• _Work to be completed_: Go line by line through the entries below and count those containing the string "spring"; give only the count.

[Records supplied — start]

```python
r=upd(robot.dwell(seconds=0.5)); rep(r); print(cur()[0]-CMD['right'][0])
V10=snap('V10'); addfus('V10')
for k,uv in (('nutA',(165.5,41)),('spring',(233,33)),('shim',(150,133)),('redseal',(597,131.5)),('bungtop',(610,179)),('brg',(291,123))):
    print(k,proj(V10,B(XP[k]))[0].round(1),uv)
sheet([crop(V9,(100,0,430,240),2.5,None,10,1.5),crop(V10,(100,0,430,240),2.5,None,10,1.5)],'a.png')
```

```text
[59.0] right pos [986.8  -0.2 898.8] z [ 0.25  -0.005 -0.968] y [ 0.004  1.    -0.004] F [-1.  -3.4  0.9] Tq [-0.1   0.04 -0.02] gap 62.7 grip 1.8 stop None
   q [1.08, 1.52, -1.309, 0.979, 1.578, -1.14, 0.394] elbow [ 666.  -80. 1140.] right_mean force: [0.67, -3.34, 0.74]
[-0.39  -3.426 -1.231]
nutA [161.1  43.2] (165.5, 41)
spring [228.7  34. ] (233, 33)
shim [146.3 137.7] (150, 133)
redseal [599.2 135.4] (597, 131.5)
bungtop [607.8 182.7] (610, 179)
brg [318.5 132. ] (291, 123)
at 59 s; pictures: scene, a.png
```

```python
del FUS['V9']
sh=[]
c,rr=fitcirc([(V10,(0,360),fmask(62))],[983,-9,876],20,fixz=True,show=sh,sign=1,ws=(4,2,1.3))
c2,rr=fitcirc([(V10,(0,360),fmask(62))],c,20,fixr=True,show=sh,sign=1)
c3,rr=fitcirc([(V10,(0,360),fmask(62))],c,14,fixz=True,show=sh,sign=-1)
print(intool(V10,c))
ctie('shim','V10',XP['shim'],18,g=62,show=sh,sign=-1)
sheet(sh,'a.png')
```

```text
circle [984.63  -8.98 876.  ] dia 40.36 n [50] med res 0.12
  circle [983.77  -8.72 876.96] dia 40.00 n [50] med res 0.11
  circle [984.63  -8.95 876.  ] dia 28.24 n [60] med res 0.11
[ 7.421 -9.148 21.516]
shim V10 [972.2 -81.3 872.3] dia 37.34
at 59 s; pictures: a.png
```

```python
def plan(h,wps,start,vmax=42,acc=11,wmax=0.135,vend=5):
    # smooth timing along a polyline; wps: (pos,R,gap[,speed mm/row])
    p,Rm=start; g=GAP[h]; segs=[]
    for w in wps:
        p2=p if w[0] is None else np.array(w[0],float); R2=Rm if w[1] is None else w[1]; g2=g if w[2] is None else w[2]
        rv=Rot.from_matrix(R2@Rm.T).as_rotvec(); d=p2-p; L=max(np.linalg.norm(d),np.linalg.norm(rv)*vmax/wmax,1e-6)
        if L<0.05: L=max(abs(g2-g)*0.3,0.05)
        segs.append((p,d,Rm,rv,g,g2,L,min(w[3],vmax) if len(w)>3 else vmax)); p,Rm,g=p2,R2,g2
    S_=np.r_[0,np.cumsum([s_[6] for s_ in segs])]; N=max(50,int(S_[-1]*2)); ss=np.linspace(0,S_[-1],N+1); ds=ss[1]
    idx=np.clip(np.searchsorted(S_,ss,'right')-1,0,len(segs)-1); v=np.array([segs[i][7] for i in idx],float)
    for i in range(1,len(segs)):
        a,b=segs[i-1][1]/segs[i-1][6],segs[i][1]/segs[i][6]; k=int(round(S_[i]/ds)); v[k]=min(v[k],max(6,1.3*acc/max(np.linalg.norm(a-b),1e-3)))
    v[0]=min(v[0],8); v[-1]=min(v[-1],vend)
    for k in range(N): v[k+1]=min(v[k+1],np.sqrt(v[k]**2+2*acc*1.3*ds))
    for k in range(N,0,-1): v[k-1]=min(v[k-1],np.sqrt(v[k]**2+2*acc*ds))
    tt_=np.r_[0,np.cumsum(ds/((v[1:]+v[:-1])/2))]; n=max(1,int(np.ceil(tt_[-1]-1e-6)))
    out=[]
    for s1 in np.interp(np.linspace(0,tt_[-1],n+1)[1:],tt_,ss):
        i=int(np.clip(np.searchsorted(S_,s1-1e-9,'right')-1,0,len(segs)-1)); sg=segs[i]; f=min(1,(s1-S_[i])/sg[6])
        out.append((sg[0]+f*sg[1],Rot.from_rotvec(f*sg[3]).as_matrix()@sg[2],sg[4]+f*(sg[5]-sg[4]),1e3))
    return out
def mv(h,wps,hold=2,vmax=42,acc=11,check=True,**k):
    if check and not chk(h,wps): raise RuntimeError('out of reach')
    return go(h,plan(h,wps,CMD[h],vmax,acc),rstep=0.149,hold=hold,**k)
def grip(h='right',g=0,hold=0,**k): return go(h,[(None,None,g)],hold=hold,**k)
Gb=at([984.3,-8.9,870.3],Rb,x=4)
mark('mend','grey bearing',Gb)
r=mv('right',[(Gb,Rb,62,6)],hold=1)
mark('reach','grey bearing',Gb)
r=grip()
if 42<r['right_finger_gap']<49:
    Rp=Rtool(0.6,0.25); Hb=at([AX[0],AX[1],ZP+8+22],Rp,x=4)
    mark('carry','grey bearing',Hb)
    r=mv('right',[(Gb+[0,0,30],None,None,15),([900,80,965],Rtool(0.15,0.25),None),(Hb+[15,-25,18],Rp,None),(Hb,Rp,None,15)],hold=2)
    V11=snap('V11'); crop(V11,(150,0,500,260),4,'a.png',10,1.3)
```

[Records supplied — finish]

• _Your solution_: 2